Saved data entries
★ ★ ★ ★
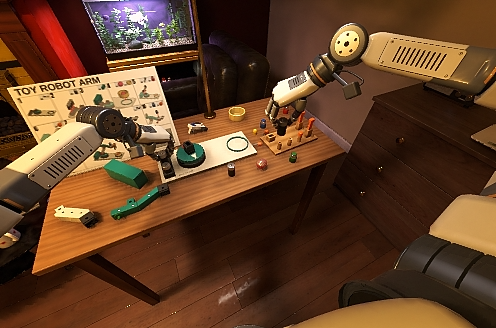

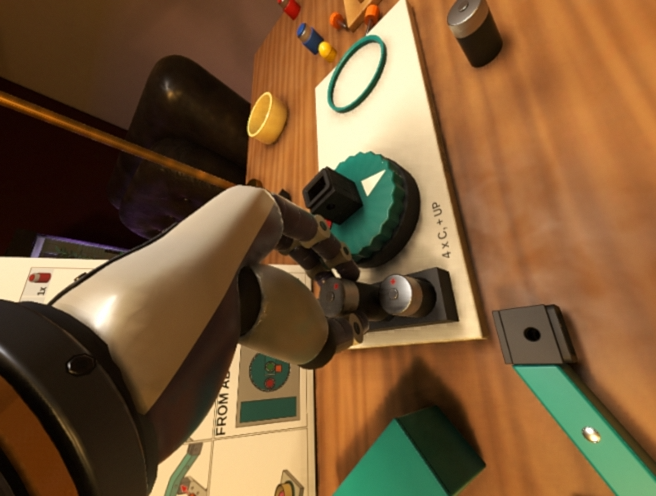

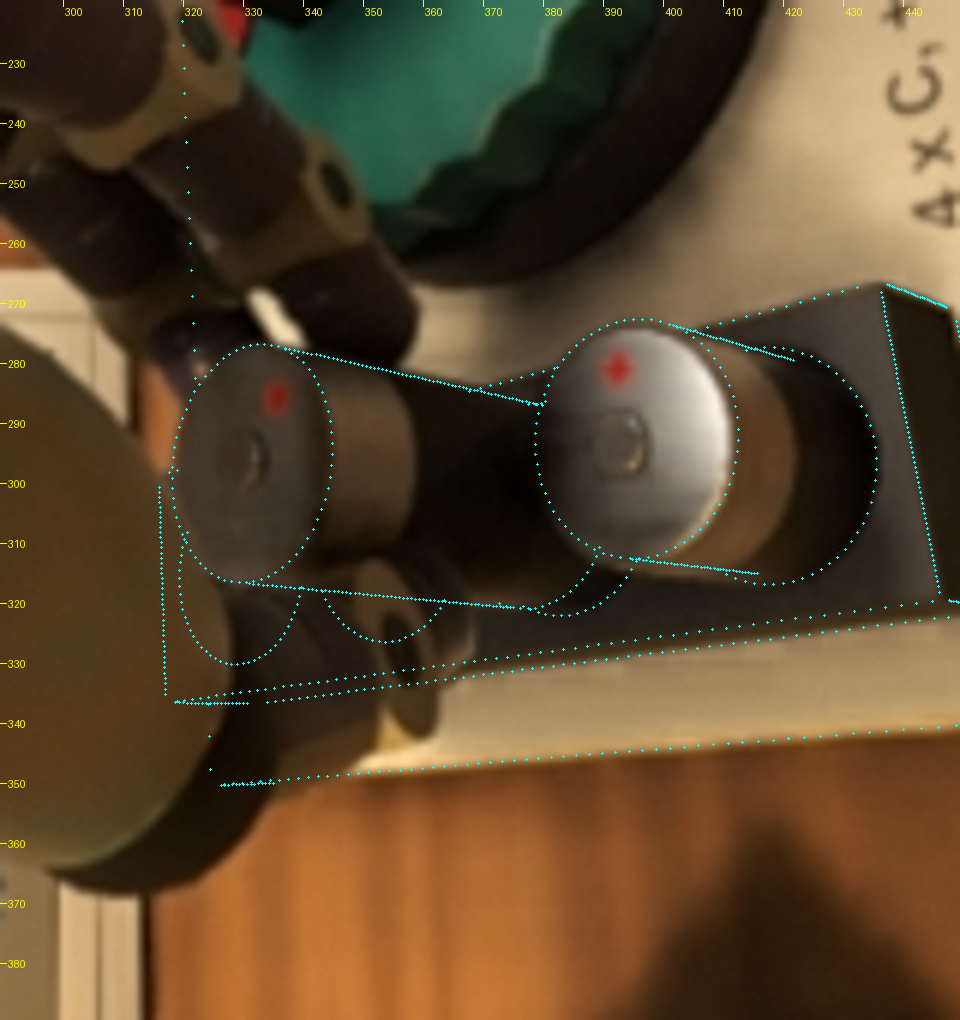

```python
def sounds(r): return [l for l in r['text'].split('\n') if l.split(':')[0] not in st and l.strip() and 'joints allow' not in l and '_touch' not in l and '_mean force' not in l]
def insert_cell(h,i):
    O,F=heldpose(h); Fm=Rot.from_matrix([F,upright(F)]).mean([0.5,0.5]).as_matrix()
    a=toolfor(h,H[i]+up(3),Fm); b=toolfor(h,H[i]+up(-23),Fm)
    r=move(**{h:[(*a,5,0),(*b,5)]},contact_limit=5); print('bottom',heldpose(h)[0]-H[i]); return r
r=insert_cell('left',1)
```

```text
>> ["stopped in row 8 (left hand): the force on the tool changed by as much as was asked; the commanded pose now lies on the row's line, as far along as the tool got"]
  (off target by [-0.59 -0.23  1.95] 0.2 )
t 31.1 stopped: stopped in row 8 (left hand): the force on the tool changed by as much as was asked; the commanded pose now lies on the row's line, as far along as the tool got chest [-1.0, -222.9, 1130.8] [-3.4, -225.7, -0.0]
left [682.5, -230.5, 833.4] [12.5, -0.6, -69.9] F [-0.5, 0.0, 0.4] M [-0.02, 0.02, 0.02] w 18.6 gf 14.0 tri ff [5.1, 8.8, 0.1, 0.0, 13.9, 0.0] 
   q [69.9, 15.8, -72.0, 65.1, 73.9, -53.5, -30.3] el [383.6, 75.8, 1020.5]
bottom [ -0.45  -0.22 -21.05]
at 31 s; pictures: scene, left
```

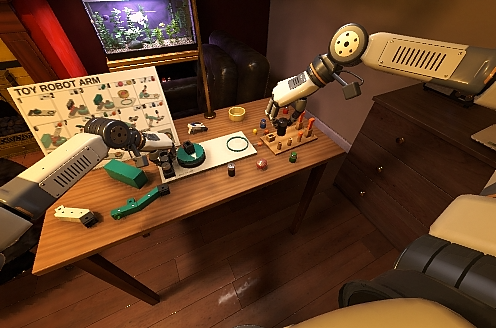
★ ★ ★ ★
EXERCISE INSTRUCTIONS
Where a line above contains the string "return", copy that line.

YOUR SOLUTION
def sounds(r): return [l for l in r['text'].split('\n') if l.split(':')[0] not in st and l.strip() and 'joints allow' not in l and '_touch' not in l and '_mean force' not in l]
    r=move(**{h:[(*a,5,0),(*b,5)]},contact_limit=5); print('bottom',heldpose(h)[0]-H[i]); return r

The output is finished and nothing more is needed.